Avevo deciso di farle ripercorrere un po' del nostro inizio. O meglio, quel giorno dal quale iniziai a sentire i primi brividi strani e la prima gelosia verso di lei. Quel giorno che l'accompagnai alla festa di Callum, evitando il gioco della bottiglia ed altre scemenze. Volevo riportarla in una sera, un po' nel passato. Ed avrei sperato di riuscirci.

Quando la vidi scendere, bella e solare una voglia di assaggiarla si era impossessata di nuovo di me. Specialmente vederla appena uscita dalla doccia. Ricordavo ancora il suo corpo nudo, e avrei voluto rivederlo. Ma le sue parole sul correre troppo. Forse aveva ragione. Stavo sbagliando. Ma sentivo urgenza di lei. Volevo rubare i suoi ansimi in ogni nota e sfaccettatura. Se solo me l'avesse permesso. Avrei atteso pregustandomi quella notte che sarebbe stata di nuovo mia. Perché nel mio cuore già lo era da tempo. Un tatuaggio invisibile che solo noi potevamo vedere. E non sapeva il mio tatuaggio in realtà che cosa stesse a significare. Le dissi che era una semplice J di Joshua. Forse avrei dovuto dirglielo. Ma quanto ci frega la convinzione di avere molto tempo a disposizione?! Troppo. Perché poi infondo il tempo non basta mai. Viviamo la vita dicendo -lo farò domani, perché farlo oggi- ed avevo sbagliato tutto. Ma oggi non sarei vissuto con il rimpianto di non aver fatto tutto ciò che potevo per riportarla con me. Un viaggio temporale solo nella mente. Un po' più cresciuti ma gli stessi di sempre.
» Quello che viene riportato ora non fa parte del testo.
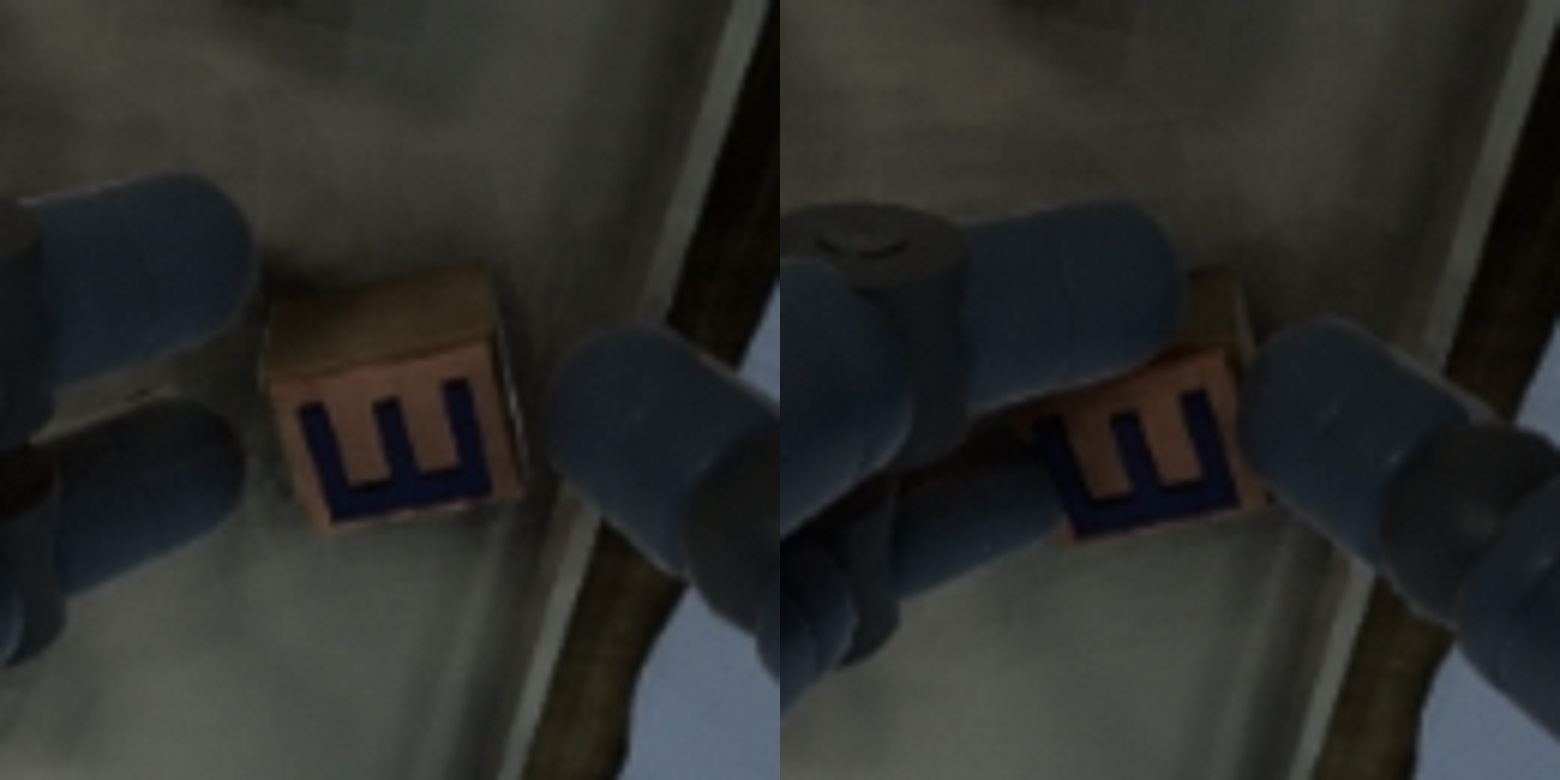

Si tenne stretta a me come se fossi un'ancora. Ed in effetti ero la sua salvezza, solo che doveva ricordarselo.
Il suo dolce profumo floreale, mi arrivava alle narici, inebriandomi grazie a quel filo di vento, dove i suoi capelli fuori dal casco, svolazzavano liberi per adagiarsi nuovamente sulla giacca di pelle nera che le diedi.
Le sue gambe che sfioravano dolcemente i miei fianchi. Feci scendere una mano, poggiandola sul suo ginocchio, al rosso del semaforo. Le diedi leggere carezze e sentii quanto il suo corpo reagisse positivamente sotto al mio contatto.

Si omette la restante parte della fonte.